As humans, we instinctively position ourselves as the center of our surroundings, however, this exhibition invites us to shift our perspectives: exacting the human context from the center of an architecture, it will cease to be the human tool, instead the ruins become the autonomous agent. In Tong Wenmin’s long-lasting performative engagements with the urban environment, she has many times transformed these once-humanized spaces into alienated non-spaces. In As if Gone from the World, Tong enters the space painted all in black. Her body becomes a sensory instrument to experience rather than to interpret the space in time. The texture and the scale of the surrounding are magnified, each dust particle turns subtly into a new energy field. The former inhabit of the building has turned into an intruder, an insignificant phantom haunting over her own past. This inversion exposes the relative human-space connection, challenging the traditional anthropocentric paradigms. As Tong deepens her engagement with the ruins, their multidimensional existence also reveal: for outsiders living on the margins, the ruins are their unremarkable daily habitats. Those who are left behind in the waves of urbanization and those architectural that are demolished in ruins, they resonate to each other.

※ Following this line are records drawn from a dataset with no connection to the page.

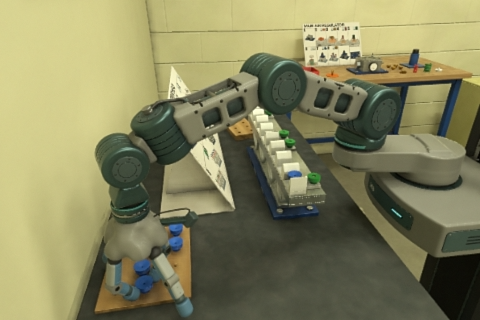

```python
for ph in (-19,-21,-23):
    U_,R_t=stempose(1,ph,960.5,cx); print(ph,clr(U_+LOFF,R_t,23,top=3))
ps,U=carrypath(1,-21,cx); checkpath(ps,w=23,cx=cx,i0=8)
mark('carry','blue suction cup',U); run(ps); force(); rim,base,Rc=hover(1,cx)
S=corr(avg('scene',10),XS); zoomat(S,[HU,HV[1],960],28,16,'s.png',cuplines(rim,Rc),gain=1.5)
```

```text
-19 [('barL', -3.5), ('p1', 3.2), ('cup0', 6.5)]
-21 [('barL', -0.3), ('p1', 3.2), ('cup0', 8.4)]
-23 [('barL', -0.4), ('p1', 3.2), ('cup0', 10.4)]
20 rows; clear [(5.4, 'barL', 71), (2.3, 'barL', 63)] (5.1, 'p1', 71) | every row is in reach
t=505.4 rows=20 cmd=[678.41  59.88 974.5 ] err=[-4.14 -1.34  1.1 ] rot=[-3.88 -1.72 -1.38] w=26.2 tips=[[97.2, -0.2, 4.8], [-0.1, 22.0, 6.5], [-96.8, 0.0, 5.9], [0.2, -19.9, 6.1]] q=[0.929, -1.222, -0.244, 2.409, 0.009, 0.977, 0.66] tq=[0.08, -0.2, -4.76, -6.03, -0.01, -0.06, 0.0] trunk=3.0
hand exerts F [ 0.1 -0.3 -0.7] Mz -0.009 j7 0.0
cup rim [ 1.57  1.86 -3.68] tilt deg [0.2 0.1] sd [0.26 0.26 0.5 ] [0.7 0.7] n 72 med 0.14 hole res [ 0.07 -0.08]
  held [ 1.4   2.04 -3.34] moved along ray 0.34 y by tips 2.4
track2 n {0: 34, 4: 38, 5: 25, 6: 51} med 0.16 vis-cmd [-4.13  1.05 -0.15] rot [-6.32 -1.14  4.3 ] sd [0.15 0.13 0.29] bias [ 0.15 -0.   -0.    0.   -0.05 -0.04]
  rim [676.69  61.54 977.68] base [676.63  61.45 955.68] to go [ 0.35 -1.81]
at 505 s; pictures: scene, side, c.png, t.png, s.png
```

Tong Wenbin’s artistic practices are rooted in the time she lives and the life she experiences. Both leave emotional imprint like the humid weather of her own hometown that gives birth to many splendid things on the ruins within and beyond life itself. As we follow her art and enter the ruins hidden underneath the glossy surface of modern cityscape, the question she asks through this exhibition is clearly beyond the architecture per se. The question is fundamental existential: What is a real life?